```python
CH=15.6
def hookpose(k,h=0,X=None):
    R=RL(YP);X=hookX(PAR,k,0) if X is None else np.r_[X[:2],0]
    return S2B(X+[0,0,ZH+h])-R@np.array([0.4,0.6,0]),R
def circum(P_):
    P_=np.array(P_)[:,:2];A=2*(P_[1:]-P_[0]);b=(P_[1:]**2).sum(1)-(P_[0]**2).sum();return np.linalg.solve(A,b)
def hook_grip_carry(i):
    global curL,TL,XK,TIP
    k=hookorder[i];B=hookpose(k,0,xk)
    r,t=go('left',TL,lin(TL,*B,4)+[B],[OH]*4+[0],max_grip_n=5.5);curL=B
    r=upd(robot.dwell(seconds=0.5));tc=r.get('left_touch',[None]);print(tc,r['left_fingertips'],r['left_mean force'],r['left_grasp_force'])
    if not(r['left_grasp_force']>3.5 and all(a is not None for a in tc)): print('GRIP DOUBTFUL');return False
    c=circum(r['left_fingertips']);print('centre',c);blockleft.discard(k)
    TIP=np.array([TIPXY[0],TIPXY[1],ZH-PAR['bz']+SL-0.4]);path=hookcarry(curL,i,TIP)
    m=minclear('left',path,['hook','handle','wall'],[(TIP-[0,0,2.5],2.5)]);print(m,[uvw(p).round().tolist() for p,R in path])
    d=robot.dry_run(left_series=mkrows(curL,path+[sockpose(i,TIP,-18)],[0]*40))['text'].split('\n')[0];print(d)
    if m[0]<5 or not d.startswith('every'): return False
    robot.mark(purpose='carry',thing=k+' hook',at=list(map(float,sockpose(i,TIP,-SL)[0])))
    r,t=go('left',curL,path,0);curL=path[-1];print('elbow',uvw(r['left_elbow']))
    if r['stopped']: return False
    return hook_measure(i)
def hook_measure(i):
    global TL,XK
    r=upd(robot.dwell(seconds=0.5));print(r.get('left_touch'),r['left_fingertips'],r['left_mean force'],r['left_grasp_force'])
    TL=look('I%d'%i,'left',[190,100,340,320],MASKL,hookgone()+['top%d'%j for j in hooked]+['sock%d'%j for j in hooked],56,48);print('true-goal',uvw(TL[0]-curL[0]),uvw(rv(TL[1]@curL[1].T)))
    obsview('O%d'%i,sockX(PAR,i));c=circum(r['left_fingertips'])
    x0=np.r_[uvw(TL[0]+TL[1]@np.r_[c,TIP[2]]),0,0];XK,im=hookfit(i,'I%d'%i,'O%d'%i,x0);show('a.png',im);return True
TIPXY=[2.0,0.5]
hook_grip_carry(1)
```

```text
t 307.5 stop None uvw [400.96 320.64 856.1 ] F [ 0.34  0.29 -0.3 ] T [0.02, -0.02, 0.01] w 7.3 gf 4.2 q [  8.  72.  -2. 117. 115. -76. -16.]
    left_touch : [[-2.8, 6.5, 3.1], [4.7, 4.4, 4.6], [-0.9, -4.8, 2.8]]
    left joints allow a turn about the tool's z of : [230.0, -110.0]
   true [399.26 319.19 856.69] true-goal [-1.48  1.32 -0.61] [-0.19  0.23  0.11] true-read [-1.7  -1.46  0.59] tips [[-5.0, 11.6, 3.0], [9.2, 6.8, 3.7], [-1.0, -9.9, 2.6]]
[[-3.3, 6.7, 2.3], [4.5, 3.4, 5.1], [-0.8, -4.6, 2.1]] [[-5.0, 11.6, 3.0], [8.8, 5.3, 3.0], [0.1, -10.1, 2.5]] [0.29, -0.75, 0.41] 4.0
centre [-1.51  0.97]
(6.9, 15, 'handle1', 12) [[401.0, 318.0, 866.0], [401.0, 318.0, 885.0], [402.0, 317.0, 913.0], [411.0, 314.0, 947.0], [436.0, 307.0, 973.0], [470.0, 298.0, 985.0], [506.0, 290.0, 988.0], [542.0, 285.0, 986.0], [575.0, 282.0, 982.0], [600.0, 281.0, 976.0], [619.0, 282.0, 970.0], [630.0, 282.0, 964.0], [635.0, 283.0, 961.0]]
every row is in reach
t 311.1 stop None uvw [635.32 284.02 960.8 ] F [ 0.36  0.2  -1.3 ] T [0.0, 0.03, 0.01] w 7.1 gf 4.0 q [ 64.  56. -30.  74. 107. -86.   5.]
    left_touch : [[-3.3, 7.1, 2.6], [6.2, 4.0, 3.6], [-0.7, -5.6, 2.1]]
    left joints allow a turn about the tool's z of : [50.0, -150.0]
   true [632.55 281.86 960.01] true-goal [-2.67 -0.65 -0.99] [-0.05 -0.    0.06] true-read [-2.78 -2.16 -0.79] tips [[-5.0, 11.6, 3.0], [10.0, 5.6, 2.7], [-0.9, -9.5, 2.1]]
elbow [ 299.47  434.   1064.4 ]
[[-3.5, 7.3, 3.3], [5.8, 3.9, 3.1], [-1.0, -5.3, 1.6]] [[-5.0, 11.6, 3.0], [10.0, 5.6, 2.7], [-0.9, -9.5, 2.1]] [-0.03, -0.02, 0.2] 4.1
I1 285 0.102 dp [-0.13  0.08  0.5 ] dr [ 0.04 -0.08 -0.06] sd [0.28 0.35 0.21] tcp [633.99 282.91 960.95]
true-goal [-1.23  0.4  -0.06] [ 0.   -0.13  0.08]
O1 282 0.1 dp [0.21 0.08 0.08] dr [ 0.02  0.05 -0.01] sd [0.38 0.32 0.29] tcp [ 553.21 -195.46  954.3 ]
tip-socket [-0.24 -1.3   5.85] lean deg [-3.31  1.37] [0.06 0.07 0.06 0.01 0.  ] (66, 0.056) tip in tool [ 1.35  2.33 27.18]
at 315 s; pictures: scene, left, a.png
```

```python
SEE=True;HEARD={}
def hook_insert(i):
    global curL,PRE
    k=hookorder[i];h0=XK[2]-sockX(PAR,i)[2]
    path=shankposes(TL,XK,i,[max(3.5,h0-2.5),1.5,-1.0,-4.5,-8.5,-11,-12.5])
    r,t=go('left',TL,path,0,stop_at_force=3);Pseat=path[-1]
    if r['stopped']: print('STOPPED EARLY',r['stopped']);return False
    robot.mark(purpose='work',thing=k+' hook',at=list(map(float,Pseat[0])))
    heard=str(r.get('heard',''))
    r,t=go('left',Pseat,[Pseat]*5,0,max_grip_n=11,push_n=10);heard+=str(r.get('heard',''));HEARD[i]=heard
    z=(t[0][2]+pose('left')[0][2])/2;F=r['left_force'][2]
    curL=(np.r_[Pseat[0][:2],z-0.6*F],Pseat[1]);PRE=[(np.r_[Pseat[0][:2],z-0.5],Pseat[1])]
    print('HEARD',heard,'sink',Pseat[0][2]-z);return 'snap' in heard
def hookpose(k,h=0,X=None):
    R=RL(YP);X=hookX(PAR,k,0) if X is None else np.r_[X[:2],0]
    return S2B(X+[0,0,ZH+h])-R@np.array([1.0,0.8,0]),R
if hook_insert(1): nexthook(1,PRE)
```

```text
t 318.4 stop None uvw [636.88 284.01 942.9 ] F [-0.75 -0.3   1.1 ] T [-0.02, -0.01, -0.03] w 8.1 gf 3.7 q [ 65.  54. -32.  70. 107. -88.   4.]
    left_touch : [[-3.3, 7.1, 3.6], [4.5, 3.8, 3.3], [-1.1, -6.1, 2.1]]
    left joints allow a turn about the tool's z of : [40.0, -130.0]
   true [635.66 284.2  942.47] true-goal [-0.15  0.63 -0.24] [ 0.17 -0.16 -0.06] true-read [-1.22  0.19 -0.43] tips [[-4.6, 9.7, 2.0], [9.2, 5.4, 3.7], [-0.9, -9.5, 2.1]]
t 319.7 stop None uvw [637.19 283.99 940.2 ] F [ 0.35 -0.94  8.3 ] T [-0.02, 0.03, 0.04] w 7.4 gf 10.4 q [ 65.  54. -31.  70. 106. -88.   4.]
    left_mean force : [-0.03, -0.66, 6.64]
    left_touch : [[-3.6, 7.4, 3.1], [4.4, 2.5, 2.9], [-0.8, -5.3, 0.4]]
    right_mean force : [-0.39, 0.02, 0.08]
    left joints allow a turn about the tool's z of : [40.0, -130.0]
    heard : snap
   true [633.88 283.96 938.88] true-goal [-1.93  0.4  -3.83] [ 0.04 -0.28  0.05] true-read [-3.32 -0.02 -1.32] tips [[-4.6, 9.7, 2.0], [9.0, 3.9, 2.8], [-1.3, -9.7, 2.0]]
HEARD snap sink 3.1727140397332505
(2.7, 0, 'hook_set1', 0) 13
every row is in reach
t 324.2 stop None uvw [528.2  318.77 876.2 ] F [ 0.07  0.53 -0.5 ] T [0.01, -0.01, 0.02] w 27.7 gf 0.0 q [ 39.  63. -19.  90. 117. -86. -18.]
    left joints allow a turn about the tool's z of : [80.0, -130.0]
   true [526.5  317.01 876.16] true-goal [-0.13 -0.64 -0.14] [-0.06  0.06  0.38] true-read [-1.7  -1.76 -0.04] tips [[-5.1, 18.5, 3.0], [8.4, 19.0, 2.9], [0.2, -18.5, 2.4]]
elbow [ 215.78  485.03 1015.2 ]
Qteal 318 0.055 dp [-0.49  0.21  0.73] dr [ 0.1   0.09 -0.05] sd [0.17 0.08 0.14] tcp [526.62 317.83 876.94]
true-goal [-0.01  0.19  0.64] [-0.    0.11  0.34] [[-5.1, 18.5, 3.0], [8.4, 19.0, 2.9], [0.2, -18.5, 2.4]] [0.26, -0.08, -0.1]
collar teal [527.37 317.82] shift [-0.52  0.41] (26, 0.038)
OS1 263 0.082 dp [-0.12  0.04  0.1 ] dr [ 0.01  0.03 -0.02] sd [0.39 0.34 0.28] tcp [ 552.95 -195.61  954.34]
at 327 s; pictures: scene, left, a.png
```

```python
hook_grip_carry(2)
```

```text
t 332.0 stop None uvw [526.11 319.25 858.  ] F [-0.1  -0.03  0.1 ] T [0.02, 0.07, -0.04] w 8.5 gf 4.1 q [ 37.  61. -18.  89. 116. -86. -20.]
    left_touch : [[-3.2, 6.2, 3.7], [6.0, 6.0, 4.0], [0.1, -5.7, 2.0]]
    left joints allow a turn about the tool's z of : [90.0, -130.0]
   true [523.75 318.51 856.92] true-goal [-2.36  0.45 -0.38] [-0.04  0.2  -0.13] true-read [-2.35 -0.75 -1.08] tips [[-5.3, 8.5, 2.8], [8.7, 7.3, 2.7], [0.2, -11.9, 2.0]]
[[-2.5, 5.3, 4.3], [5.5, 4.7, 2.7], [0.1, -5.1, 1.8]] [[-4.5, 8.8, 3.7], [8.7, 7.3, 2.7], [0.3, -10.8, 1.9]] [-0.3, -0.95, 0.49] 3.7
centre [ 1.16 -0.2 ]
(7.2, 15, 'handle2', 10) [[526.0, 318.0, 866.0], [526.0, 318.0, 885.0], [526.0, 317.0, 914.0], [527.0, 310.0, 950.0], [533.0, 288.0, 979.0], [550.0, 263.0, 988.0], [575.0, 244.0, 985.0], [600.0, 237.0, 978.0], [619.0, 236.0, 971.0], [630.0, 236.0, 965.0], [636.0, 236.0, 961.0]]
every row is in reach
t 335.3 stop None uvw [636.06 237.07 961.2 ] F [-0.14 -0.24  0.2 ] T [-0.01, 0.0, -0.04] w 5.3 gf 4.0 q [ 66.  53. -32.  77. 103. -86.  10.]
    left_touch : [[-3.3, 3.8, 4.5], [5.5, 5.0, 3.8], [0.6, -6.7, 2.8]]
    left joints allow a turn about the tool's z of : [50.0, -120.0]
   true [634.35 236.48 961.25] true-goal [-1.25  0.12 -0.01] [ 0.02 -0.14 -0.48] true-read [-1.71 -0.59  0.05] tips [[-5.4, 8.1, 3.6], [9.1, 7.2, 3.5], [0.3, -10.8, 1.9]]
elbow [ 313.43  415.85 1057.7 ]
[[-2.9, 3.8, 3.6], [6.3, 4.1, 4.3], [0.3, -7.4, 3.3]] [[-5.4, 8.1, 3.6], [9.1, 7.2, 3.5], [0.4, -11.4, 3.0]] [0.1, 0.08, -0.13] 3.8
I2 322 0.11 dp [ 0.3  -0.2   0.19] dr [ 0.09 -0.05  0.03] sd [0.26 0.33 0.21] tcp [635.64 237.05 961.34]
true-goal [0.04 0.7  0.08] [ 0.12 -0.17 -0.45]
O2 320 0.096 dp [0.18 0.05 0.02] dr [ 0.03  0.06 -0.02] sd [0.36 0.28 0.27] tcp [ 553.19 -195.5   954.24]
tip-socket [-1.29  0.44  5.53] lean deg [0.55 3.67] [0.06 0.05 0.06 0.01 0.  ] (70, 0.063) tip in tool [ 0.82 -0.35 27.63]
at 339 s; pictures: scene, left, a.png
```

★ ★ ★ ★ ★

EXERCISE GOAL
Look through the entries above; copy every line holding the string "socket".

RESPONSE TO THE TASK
tip-socket [-0.24 -1.3   5.85] lean deg [-3.31  1.37] [0.06 0.07 0.06 0.01 0.  ] (66, 0.056) tip in tool [ 1.35  2.33 27.18]
tip-socket [-1.29  0.44  5.53] lean deg [0.55 3.67] [0.06 0.05 0.06 0.01 0.  ] (70, 0.063) tip in tool [ 0.82 -0.35 27.63]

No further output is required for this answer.